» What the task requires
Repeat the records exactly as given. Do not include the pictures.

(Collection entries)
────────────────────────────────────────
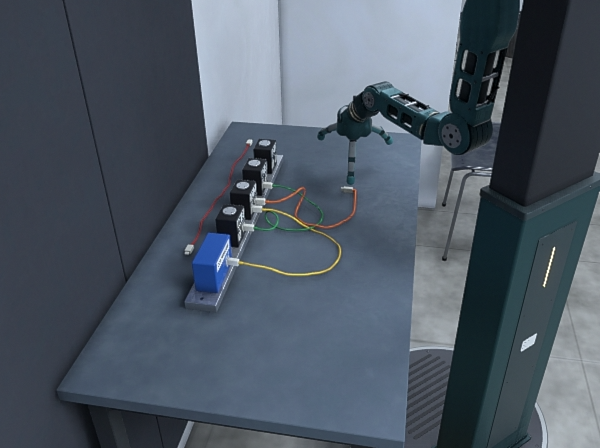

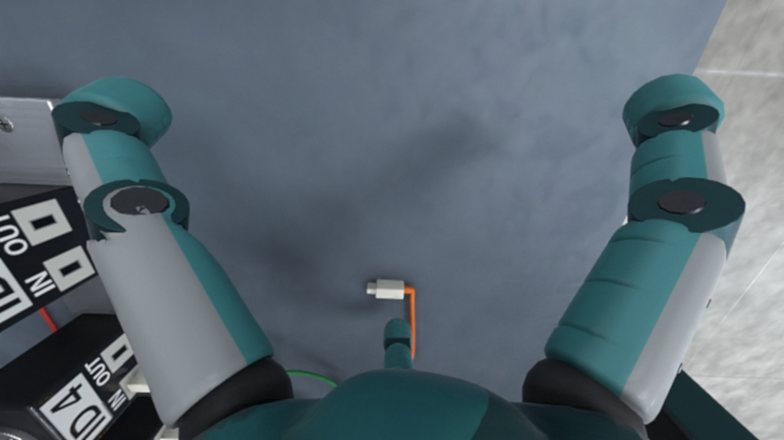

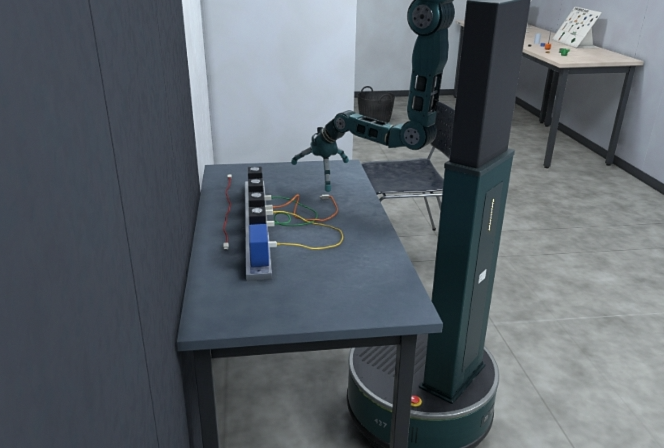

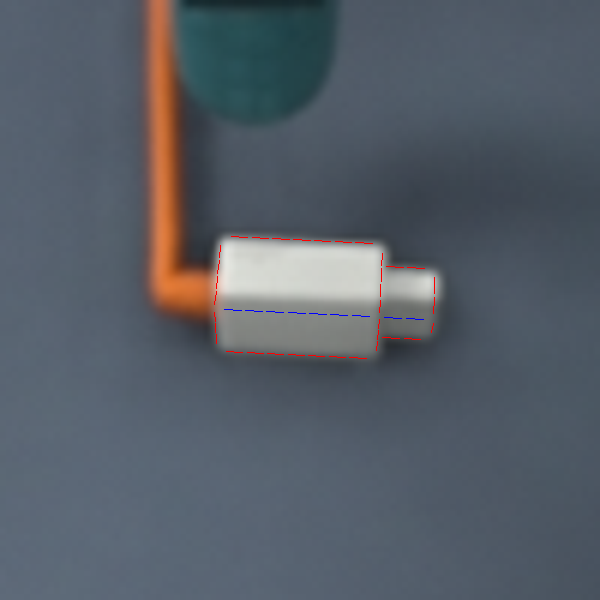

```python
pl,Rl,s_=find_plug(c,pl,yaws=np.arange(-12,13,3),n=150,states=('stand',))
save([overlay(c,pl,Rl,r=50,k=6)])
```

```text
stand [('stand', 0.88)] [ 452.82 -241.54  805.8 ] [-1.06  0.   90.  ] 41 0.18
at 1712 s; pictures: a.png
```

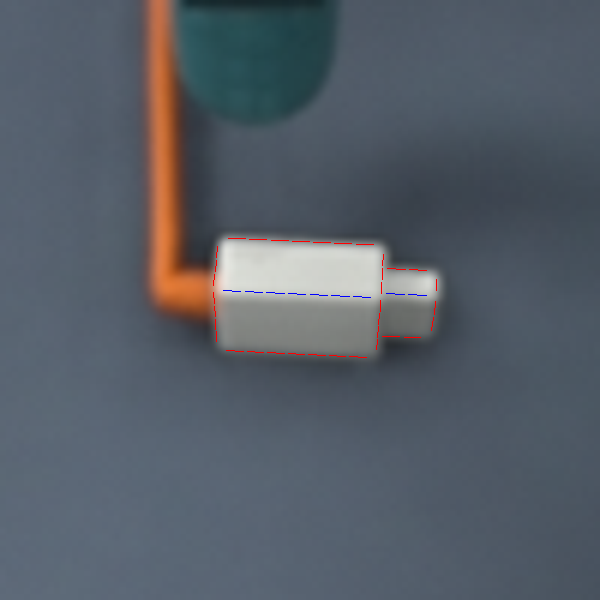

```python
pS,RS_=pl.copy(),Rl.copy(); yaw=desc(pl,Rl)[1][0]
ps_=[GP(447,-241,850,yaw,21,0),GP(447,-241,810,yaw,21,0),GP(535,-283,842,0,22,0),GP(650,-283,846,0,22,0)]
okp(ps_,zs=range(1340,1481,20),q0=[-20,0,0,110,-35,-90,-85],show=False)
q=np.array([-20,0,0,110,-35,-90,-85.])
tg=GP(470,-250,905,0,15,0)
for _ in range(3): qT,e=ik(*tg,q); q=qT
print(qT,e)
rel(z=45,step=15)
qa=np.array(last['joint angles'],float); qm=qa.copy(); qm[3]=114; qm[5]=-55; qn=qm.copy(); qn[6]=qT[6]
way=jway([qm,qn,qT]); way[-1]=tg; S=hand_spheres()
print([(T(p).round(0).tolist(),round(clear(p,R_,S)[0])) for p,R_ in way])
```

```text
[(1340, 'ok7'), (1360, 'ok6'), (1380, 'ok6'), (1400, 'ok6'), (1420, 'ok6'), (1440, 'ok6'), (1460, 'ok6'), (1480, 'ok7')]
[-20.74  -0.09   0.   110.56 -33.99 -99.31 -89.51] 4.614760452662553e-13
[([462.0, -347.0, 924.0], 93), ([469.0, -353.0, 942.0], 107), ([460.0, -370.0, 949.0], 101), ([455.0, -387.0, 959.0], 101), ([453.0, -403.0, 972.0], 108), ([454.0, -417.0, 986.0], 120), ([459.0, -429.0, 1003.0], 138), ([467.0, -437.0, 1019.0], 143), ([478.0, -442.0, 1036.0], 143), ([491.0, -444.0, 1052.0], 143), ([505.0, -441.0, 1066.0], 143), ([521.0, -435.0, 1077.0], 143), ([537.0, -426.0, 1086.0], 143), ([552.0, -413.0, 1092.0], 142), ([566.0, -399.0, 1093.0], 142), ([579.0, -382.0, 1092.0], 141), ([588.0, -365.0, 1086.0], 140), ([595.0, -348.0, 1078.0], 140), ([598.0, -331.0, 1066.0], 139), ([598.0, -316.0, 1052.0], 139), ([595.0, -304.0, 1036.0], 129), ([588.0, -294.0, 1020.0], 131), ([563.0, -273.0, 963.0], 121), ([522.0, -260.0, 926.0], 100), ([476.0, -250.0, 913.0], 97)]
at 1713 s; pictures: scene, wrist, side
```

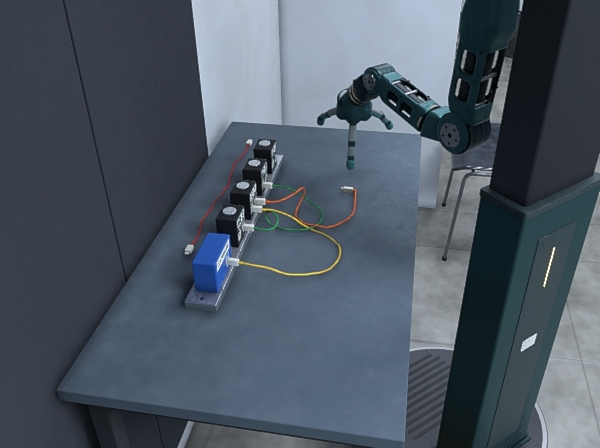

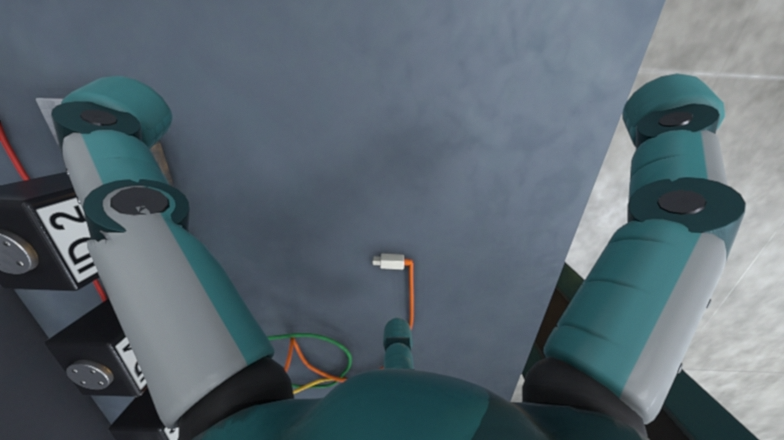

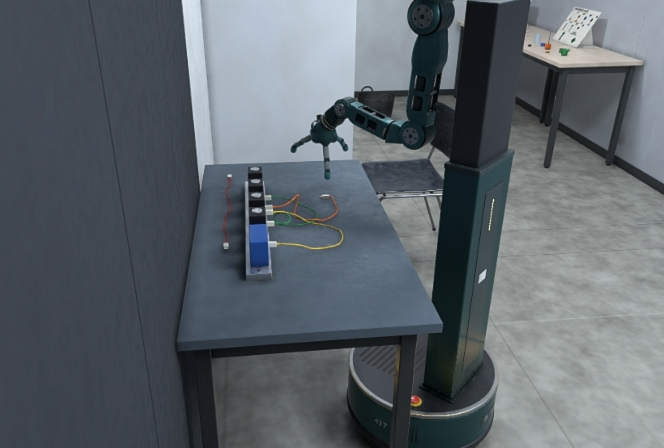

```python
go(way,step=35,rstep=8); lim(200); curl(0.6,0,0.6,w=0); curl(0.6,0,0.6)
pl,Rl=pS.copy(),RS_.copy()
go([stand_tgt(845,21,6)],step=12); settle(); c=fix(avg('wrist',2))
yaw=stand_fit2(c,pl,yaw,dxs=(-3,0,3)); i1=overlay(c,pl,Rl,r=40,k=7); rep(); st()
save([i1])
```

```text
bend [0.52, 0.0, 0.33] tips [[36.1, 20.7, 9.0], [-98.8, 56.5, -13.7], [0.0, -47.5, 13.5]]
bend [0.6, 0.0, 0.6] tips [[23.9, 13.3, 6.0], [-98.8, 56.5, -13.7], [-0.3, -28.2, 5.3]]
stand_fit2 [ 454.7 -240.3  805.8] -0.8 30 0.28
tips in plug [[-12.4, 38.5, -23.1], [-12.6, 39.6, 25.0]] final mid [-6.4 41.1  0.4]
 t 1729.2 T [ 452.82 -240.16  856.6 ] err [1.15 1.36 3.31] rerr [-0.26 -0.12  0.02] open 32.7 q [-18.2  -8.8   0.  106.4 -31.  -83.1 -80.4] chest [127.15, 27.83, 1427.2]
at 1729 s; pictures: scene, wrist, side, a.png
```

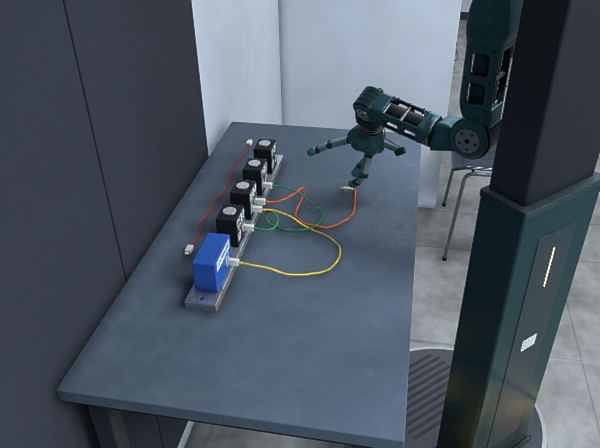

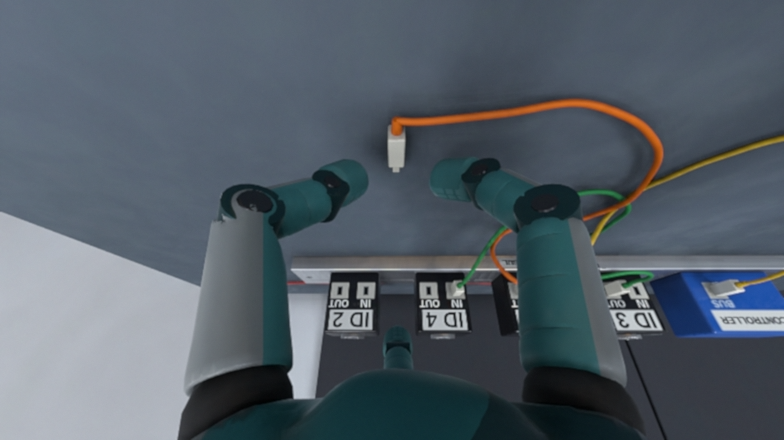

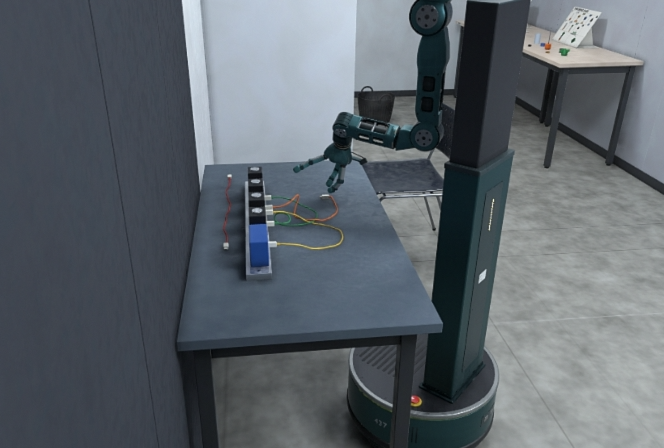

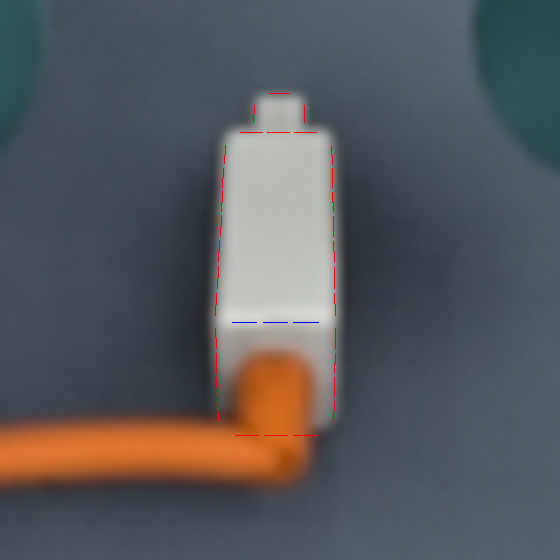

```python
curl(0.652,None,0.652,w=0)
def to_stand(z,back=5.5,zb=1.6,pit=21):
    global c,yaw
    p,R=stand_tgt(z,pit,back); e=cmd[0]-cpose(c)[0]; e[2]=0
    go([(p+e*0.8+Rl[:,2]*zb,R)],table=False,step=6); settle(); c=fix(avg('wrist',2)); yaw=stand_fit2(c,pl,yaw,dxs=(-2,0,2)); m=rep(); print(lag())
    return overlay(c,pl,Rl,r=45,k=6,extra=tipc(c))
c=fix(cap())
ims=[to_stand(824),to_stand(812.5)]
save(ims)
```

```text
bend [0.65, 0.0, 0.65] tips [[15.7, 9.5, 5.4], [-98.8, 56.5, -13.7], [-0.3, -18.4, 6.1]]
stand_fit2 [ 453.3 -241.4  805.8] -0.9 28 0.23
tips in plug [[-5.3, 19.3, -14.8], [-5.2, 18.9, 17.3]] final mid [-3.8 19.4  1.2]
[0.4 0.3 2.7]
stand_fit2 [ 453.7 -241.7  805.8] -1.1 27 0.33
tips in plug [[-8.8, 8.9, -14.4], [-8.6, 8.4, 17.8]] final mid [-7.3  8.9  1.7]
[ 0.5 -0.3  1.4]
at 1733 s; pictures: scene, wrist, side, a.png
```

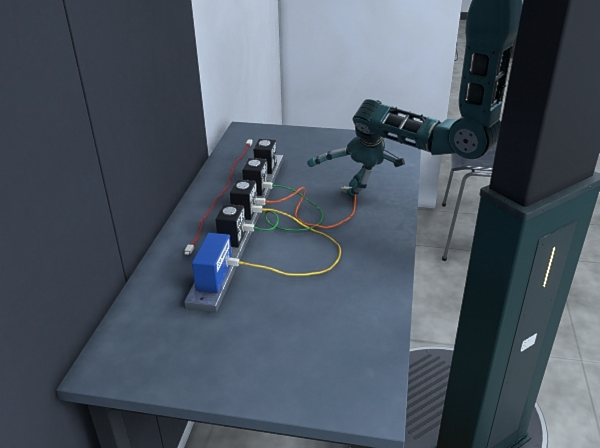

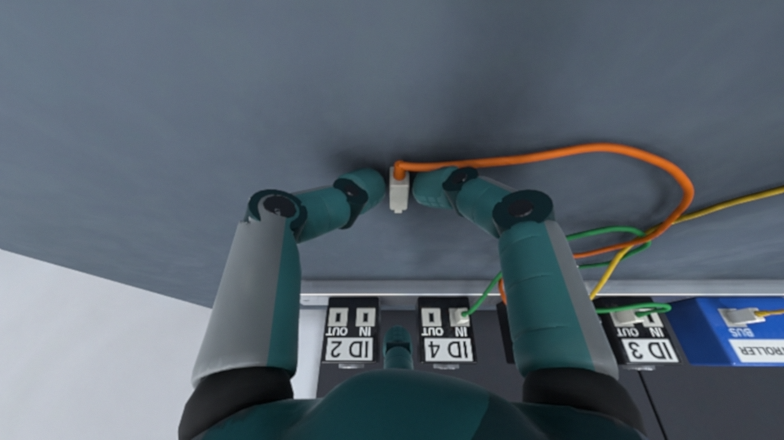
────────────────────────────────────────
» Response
```python
pl,Rl,s_=find_plug(c,pl,yaws=np.arange(-12,13,3),n=150,states=('stand',))
save([overlay(c,pl,Rl,r=50,k=6)])
```

```text
stand [('stand', 0.88)] [ 452.82 -241.54  805.8 ] [-1.06  0.   90.  ] 41 0.18
at 1712 s; pictures: a.png
```


```python
pS,RS_=pl.copy(),Rl.copy(); yaw=desc(pl,Rl)[1][0]
ps_=[GP(447,-241,850,yaw,21,0),GP(447,-241,810,yaw,21,0),GP(535,-283,842,0,22,0),GP(650,-283,846,0,22,0)]
okp(ps_,zs=range(1340,1481,20),q0=[-20,0,0,110,-35,-90,-85],show=False)
q=np.array([-20,0,0,110,-35,-90,-85.])
tg=GP(470,-250,905,0,15,0)
for _ in range(3): qT,e=ik(*tg,q); q=qT
print(qT,e)
rel(z=45,step=15)
qa=np.array(last['joint angles'],float); qm=qa.copy(); qm[3]=114; qm[5]=-55; qn=qm.copy(); qn[6]=qT[6]
way=jway([qm,qn,qT]); way[-1]=tg; S=hand_spheres()
print([(T(p).round(0).tolist(),round(clear(p,R_,S)[0])) for p,R_ in way])
```

```text
[(1340, 'ok7'), (1360, 'ok6'), (1380, 'ok6'), (1400, 'ok6'), (1420, 'ok6'), (1440, 'ok6'), (1460, 'ok6'), (1480, 'ok7')]
[-20.74  -0.09   0.   110.56 -33.99 -99.31 -89.51] 4.614760452662553e-13
[([462.0, -347.0, 924.0], 93), ([469.0, -353.0, 942.0], 107), ([460.0, -370.0, 949.0], 101), ([455.0, -387.0, 959.0], 101), ([453.0, -403.0, 972.0], 108), ([454.0, -417.0, 986.0], 120), ([459.0, -429.0, 1003.0], 138), ([467.0, -437.0, 1019.0], 143), ([478.0, -442.0, 1036.0], 143), ([491.0, -444.0, 1052.0], 143), ([505.0, -441.0, 1066.0], 143), ([521.0, -435.0, 1077.0], 143), ([537.0, -426.0, 1086.0], 143), ([552.0, -413.0, 1092.0], 142), ([566.0, -399.0, 1093.0], 142), ([579.0, -382.0, 1092.0], 141), ([588.0, -365.0, 1086.0], 140), ([595.0, -348.0, 1078.0], 140), ([598.0, -331.0, 1066.0], 139), ([598.0, -316.0, 1052.0], 139), ([595.0, -304.0, 1036.0], 129), ([588.0, -294.0, 1020.0], 131), ([563.0, -273.0, 963.0], 121), ([522.0, -260.0, 926.0], 100), ([476.0, -250.0, 913.0], 97)]
at 1713 s; pictures: scene, wrist, side
```




```python
go(way,step=35,rstep=8); lim(200); curl(0.6,0,0.6,w=0); curl(0.6,0,0.6)
pl,Rl=pS.copy(),RS_.copy()
go([stand_tgt(845,21,6)],step=12); settle(); c=fix(avg('wrist',2))
yaw=stand_fit2(c,pl,yaw,dxs=(-3,0,3)); i1=overlay(c,pl,Rl,r=40,k=7); rep(); st()
save([i1])
```

```text
bend [0.52, 0.0, 0.33] tips [[36.1, 20.7, 9.0], [-98.8, 56.5, -13.7], [0.0, -47.5, 13.5]]
bend [0.6, 0.0, 0.6] tips [[23.9, 13.3, 6.0], [-98.8, 56.5, -13.7], [-0.3, -28.2, 5.3]]
stand_fit2 [ 454.7 -240.3  805.8] -0.8 30 0.28
tips in plug [[-12.4, 38.5, -23.1], [-12.6, 39.6, 25.0]] final mid [-6.4 41.1  0.4]
 t 1729.2 T [ 452.82 -240.16  856.6 ] err [1.15 1.36 3.31] rerr [-0.26 -0.12  0.02] open 32.7 q [-18.2  -8.8   0.  106.4 -31.  -83.1 -80.4] chest [127.15, 27.83, 1427.2]
at 1729 s; pictures: scene, wrist, side, a.png
```





```python
curl(0.652,None,0.652,w=0)
def to_stand(z,back=5.5,zb=1.6,pit=21):
    global c,yaw
    p,R=stand_tgt(z,pit,back); e=cmd[0]-cpose(c)[0]; e[2]=0
    go([(p+e*0.8+Rl[:,2]*zb,R)],table=False,step=6); settle(); c=fix(avg('wrist',2)); yaw=stand_fit2(c,pl,yaw,dxs=(-2,0,2)); m=rep(); print(lag())
    return overlay(c,pl,Rl,r=45,k=6,extra=tipc(c))
c=fix(cap())
ims=[to_stand(824),to_stand(812.5)]
save(ims)
```

```text
bend [0.65, 0.0, 0.65] tips [[15.7, 9.5, 5.4], [-98.8, 56.5, -13.7], [-0.3, -18.4, 6.1]]
stand_fit2 [ 453.3 -241.4  805.8] -0.9 28 0.23
tips in plug [[-5.3, 19.3, -14.8], [-5.2, 18.9, 17.3]] final mid [-3.8 19.4  1.2]
[0.4 0.3 2.7]
stand_fit2 [ 453.7 -241.7  805.8] -1.1 27 0.33
tips in plug [[-8.8, 8.9, -14.4], [-8.6, 8.4, 17.8]] final mid [-7.3  8.9  1.7]
[ 0.5 -0.3  1.4]
at 1733 s; pictures: scene, wrist, side, a.png
```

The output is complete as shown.